1 Unless otherwise identified, all docket citations are to CR 17-1358 WJ.

2 Before issuing this PFRD, the Court considered whether an evidentiary hearing was necessary, as instructed by Rule 8(a) of the Rules Governing Section 2255 Proceedings for the United States District Courts. Because the outcome of this Motion turns on matters of law and its recommended disposition requires no further factual development, the Court concluded that no evidentiary hearing was necessary. (1) 18 U.S.C. § 2422(b) (Enticing a Child to Engage in Unlawful Sexual Activity), (2) 18 U.S.C. §§ 2251(a) & (e) (Enticing a Child to Produce Child Pornography), and (3) 18 U.S.C. § 1470 (Knowingly Transmitting Obscene Material to a Minor). Compl., ECF 3. On May 24, 2017, Defendant pleaded guilty to an information charging him with Enticement of a Minor in violation

of 18 U.S.C. § 2422(b) and Receipt of Child Pornography in violation of 18 U.S.C. § 2252A(a)(2). See ECFs 24, 27, 28. The following factual basis—which Defendant admitted to in his Plea Agreement and reaffirmed on the record at his plea hearing—supported these charges: From on or about July 29, 2015, until on or about November 15, 2015, [Defendant] knowingly received child pornography that was sent through the internet. [Defendant] also knowingly persuaded, induced, enticed, and coerced someone [he] knew to be a minor to engage in sexual activity for which [he] could be charged with a criminal offense. Specifically, [Defendant] knowingly requested the minor produce pornographic images of himself, which constitutes a federal crime under 18 U.S.C. § 2251, and, as a 37-year-old male, unlawfully and intentionally attempted to meet with a child between thirteen to sixteen years of age who is not [his] spouse in order to engage in sexual intercourse, fellatio, or anal intercourse, which is a violation of New Mexico state law under NMSA §§ 30-9-ll(A), (G)(l).
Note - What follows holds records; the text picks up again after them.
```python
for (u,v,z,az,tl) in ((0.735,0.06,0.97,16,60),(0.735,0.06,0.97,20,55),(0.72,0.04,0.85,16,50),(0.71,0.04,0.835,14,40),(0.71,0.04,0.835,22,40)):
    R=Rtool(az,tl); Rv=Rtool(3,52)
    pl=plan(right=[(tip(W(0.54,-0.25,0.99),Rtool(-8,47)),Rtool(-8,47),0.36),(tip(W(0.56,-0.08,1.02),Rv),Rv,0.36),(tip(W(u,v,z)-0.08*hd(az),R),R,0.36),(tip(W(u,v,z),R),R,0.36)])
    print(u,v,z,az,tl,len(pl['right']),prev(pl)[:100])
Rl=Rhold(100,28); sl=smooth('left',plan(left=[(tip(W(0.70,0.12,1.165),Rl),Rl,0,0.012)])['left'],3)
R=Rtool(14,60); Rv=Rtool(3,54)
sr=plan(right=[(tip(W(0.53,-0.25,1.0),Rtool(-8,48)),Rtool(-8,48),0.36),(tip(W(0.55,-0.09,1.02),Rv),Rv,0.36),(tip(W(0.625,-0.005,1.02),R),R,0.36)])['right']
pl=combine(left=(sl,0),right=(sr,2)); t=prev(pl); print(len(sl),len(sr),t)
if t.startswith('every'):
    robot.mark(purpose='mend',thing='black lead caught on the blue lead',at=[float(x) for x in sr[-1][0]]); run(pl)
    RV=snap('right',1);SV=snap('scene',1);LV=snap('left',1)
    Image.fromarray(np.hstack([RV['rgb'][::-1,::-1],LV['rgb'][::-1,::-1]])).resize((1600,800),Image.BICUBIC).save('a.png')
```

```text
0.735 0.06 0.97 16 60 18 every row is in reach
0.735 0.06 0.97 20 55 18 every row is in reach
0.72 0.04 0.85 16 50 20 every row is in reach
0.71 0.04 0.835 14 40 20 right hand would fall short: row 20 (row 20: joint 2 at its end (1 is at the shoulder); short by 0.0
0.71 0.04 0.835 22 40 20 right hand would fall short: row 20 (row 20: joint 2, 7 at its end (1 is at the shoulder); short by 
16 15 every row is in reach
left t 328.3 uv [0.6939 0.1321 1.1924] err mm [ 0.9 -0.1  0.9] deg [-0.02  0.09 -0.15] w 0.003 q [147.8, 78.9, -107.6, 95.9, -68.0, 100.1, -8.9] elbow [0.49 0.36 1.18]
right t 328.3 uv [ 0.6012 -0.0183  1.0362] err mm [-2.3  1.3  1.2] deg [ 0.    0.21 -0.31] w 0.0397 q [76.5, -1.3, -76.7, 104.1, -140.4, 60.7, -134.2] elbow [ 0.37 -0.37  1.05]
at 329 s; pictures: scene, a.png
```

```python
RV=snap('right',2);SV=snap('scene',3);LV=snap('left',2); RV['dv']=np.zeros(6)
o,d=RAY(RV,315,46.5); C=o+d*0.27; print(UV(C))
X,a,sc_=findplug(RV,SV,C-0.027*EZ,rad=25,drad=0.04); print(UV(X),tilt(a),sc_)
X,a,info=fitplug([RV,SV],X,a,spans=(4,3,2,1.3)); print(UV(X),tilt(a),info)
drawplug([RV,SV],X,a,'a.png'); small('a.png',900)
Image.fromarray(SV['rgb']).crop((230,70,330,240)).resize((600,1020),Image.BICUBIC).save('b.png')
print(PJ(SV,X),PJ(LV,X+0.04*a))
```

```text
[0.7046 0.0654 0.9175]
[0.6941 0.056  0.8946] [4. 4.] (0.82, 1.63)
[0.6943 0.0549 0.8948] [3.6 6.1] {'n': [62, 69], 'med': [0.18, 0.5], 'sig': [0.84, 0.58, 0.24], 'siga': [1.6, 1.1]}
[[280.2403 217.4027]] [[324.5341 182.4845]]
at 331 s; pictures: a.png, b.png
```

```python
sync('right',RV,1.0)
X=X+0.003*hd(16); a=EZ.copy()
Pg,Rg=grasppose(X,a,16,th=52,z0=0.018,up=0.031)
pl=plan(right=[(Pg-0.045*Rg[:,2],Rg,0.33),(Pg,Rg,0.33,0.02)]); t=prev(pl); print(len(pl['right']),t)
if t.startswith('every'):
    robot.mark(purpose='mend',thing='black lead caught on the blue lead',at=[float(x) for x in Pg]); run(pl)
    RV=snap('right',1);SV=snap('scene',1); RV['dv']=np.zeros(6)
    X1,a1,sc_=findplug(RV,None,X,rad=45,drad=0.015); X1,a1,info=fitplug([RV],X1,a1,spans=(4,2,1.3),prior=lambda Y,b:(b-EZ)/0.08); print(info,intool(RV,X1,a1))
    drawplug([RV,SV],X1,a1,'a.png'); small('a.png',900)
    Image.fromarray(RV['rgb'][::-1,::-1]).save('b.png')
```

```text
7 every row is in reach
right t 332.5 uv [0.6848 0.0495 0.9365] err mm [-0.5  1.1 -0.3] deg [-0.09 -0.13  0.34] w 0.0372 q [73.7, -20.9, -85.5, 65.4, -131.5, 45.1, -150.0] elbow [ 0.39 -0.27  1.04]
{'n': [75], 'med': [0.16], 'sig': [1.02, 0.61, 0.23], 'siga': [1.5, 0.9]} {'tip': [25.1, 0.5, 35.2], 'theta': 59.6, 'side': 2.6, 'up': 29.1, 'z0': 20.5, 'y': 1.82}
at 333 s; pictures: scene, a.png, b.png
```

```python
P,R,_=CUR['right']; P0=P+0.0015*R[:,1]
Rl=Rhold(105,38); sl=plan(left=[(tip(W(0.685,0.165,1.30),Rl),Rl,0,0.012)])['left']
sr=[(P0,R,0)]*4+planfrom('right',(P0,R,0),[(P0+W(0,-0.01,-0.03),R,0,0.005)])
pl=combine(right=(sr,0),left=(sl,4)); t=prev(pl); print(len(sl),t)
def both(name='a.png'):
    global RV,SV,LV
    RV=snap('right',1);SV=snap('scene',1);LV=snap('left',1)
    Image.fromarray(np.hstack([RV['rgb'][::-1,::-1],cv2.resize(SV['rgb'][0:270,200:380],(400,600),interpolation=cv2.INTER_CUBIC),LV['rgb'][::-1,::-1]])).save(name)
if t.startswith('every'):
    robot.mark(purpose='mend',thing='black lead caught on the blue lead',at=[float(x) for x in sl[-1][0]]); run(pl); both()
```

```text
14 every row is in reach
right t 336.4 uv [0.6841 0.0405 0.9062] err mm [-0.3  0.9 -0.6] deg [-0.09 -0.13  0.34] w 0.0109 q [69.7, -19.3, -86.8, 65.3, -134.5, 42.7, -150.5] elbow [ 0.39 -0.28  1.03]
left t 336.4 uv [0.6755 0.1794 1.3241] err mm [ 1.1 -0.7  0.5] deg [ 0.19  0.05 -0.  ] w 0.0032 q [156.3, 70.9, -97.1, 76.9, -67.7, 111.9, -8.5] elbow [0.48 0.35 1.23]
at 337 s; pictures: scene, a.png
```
During the above-referenced period, [Defendant] was the user of the Facebook account bearing username Michael Sepulveda and user ID 100004687305500. [Defendant] began communicating online with someone using Facebook Messenger and [he] knew that the user of the Facebook account with whom [he] was chatting was a minor male. In order to persuade, induce, entice, and coerce the minor into engaging in unlawful sexual activity with [him], [Defendant] held [himself] out online to be a teenage female, sent the minor male images of female genitalia and heterosexual pornography, had numerous sexually explicit conversations with the minor male during which [he] discussed engaging in sexual activity with the minor, and [he] made arrangements to meet with the minor in order to engage in sexual activity.

[Defendant] also requested that the minor take sexually explicit photos of himself on several occasions and send them to [him] through Facebook Messenger. Between on or about July 29, 2015, and on or about November 15, 2015, in response to [his] requests to the minor, [Defendant] received five pornographic images of the minor. The photos depict the penis of a minor male between thirteen and fifteen years old. [Defendant] acknowledge[d] that these images are sexually explicit and qualify as a lascivious exhibit of the genitals of the minor pursuant to 18 U.S.C. § 2256(2)(A)(v). When [he] engaged in the above conduct, [Defendant] was in the District of New Mexico and was using a cell phone to connect to the internet in order to access Facebook and Facebook Messenger. At the time [Defendant] engaged in this conduct, no Facebook servers were located in the State or District of New Mexico. As such, the conversations [he] had with the minor, the images [he] sent, and the pictures that [Defendant] received from the minor male over Facebook Messenger had to have traveled in interstate commerce. Moreover, when [Defendant] asked the minor to send [him] the photos, [Defendant] knew he would send them through the internet.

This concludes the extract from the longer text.